It all started when Ben,
knowing my interest in WWII history, sent me this movie with the header “Some
of the grittiest WW2 footage you’ll watch today!”
https://www.youtube.com/watch?v=O6yEK1NtRbE
And it
was! The Tiger tanks looked like Tigers, the Shermans looked like Shermans,
even the 57-mm anti-tank gun looked good. I can let it slide that the bazooka
looked like an M20 3.5-inch rather than an M9 2.36-inch weapon.
I commented, “It’s
actually more historically accurate and has a better script than that Bulge
movie with Henry Fonda and Telly Savalas.”
Ben
said, “Didn’t Eisenhower come out of retirement just to denounce that film?
Seems like I remember hearing that.”
Well,
that was a new one to me, so I Googled it and damned if it wasn’t true. Ike did
indeed put down the latest Zan Gray novel to come out and hold a press
conference in which he condemned the film for “gross historical inaccuracy.” He
also commented that, personally, the film, “Left a bad taste in my mouth, like
a dog-shit C-ration.”
Since
Hollywood’s present offerings are such pathetic, predictable cookie-cutter
displays of political correctness…I can’t even remember the last time my wife
and I went out to a movie…it’s easy to forget that they still made some real
stinkers even back in the “good old days”. It wasn’t all Patton or The
Longest Day or A Bridge Too Far.
So I
got to thinking, was Battle of the Bulge really as Godawful BAD as
I remembered it?
To
answer that question, I took the time and trouble to locate and watch one of
the three existing copies of Battle of the Bulge, The Director’s Cut.
The Director’s Cut is indeed historical, having set a record for war movies as
being the only film about a battle that lasted longer than the actual battle itself.
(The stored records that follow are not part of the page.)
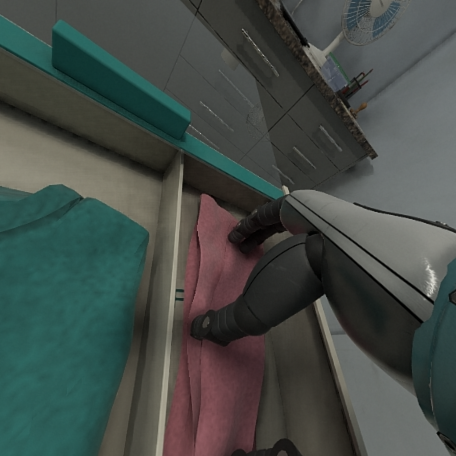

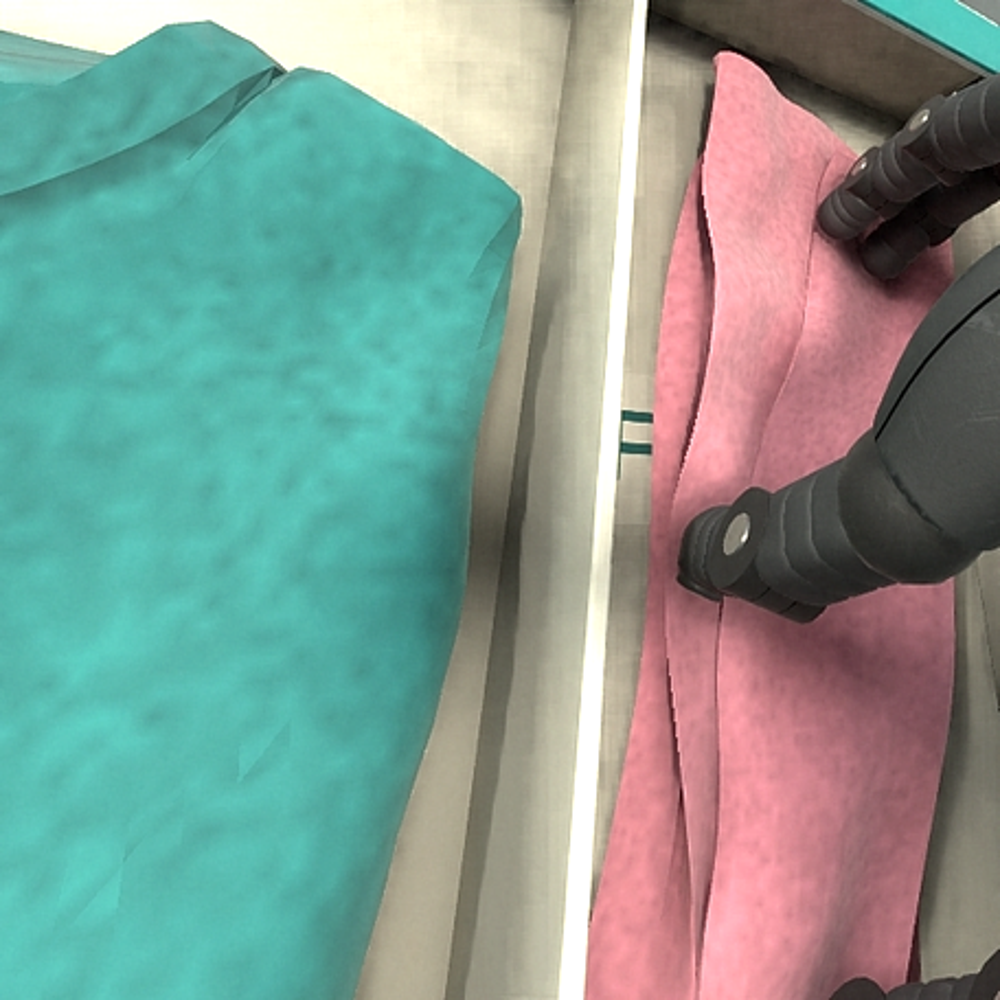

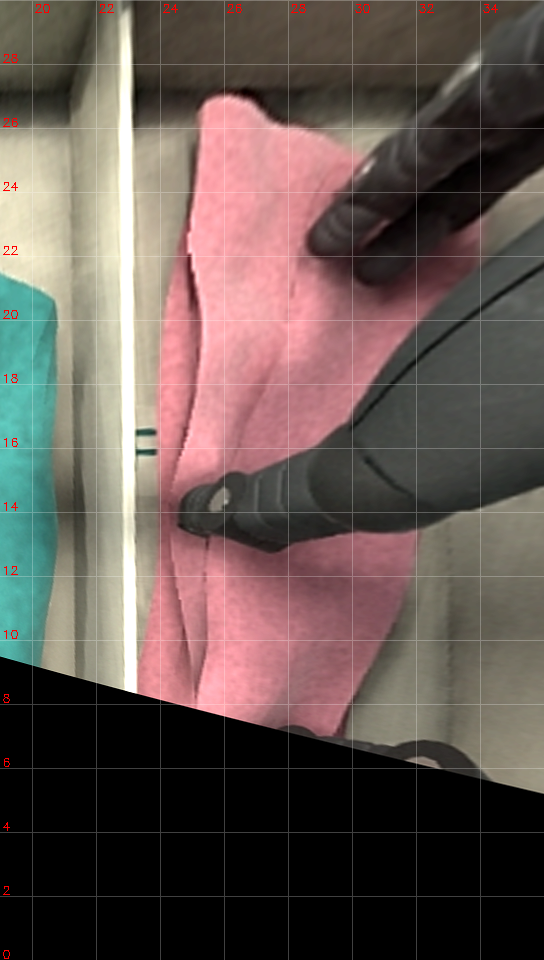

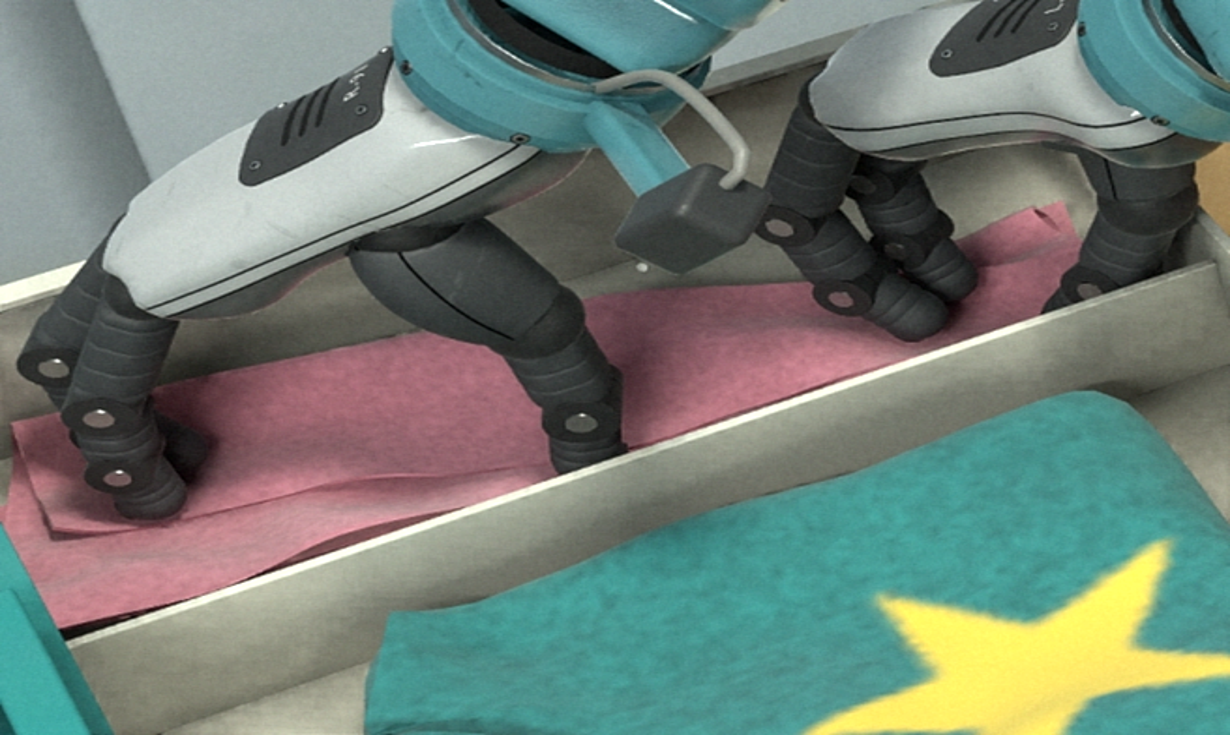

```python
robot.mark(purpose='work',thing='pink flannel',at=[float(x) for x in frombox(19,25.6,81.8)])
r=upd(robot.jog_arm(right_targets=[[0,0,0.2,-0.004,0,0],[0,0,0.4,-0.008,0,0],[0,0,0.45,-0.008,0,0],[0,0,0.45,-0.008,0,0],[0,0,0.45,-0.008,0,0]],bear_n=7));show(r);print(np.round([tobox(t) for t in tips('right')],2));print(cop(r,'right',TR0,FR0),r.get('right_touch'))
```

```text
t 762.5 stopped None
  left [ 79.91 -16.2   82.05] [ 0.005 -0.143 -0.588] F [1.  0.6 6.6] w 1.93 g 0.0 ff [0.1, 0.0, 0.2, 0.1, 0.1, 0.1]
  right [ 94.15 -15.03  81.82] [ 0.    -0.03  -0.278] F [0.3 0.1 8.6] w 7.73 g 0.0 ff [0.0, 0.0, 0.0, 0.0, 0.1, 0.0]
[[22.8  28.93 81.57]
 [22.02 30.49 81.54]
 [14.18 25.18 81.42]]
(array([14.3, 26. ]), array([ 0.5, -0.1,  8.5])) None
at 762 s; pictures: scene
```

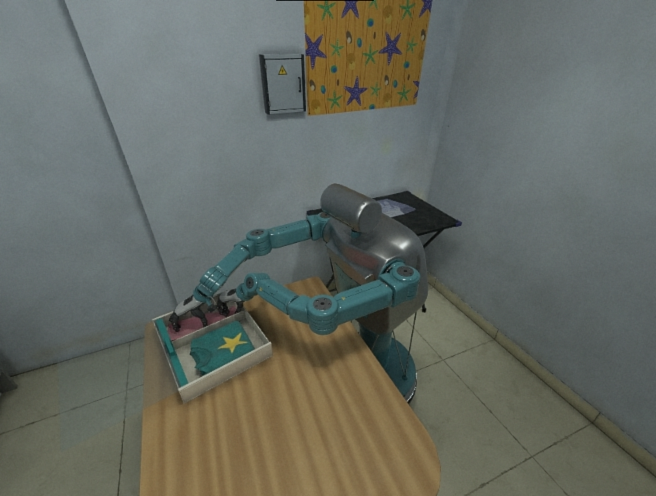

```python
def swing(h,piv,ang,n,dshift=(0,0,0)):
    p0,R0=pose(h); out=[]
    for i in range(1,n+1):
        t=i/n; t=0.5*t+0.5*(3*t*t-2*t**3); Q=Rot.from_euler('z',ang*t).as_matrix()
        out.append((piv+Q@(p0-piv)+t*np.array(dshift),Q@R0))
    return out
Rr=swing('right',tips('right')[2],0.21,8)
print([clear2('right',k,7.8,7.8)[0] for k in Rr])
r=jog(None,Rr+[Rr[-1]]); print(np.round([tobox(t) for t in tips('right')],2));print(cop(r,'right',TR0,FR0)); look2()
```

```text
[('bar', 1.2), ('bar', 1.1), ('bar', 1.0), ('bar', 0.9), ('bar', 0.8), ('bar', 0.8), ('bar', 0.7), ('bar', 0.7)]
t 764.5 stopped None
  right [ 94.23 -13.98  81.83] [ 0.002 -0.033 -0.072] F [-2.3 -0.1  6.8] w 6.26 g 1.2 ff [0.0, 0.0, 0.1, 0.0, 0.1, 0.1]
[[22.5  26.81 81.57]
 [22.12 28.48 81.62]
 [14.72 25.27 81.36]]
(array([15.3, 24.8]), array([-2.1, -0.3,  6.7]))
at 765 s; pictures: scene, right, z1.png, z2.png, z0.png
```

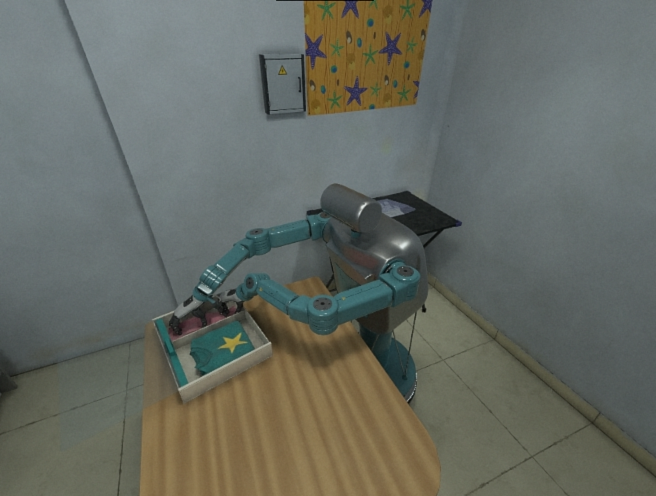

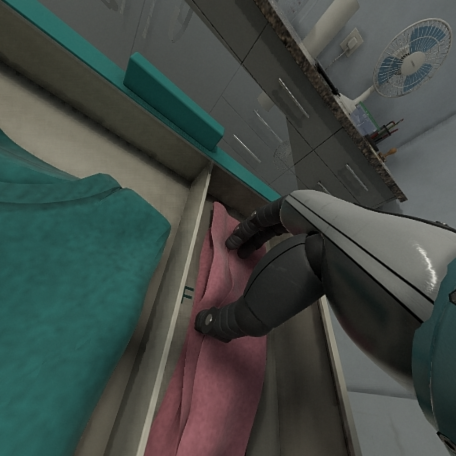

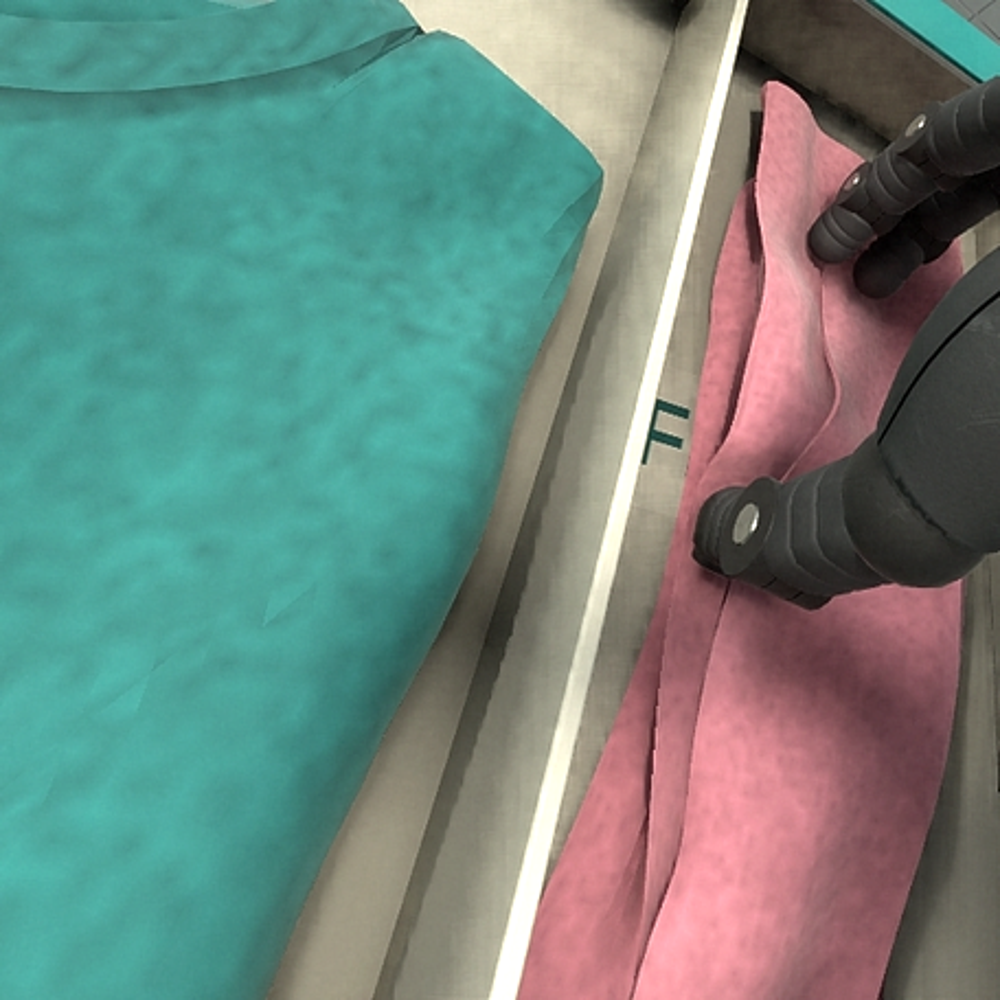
The Director’s Cut runs 14,324 minutes, but Warner Brothers thankfully cut it
down to 167 minutes for the theatrical release. Considering that all the action
happens in the first and last few minutes, even that version is about 145
minutes too long.
It’s truly
amazing how completely this movie squanders and wastes so many assets and so
much potential. It had huge big-name star power for 1965: Henry Fonda, Telly
Savalas, Robert Shaw, Robert Ryan, Charles Bronson. The best part was that they
apparently rented every single armored battalion in the entire Spanish Army to
make this movie, so there’s plenty of real tanks to see in action.
That’s
very refreshing in these days of CGI battle scenes. Awhile back, we attempted
to watch a new war movie called The Last Drop but couldn’t slog all the
way through it despite some kind of cool CGI Focke-Wulf 190 strafing runs. Then
there’s the John Woo school of CGI which apparently teaches that NO plot or
character development whatsoever is necessary in a movie if you just shovel in
enough CGI battle scenes.
In a
really good war movie like Patton, I can overlook the whole “slap some
field gray paint and an iron cross on an old American M47 or M48 Patton tank and
call it a Panzer” thing. But in a really bad war movie like this one, it
somehow just makes it worse. The “Germans” run around in their invincible M47
Patton “King Tigers” while the Americans get slaughtered in their M24 Chaffee “Shermans.”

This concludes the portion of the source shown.